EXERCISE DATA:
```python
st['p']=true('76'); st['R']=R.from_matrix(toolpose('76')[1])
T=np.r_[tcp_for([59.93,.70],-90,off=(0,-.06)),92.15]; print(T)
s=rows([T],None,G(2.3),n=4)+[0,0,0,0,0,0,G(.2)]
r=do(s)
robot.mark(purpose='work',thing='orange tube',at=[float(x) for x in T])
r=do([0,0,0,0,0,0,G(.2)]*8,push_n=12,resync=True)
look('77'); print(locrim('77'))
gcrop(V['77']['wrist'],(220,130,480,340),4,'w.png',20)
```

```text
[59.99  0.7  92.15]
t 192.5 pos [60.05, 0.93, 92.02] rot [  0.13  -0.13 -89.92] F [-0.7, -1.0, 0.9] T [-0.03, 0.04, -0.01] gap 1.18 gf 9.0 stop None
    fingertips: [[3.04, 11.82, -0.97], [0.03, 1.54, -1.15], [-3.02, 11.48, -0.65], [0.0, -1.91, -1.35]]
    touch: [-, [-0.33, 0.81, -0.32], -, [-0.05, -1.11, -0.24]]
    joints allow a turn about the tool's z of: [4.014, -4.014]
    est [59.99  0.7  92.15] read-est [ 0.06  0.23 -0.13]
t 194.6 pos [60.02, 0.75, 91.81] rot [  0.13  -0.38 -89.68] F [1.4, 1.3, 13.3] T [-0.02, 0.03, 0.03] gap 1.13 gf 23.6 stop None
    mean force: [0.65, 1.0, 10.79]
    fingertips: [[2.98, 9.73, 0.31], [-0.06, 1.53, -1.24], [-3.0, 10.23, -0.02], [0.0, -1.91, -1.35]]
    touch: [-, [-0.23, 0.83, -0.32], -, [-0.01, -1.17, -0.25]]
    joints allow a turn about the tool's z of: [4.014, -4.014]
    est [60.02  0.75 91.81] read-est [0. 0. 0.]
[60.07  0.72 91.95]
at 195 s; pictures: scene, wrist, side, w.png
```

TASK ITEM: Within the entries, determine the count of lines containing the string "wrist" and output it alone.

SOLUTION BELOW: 2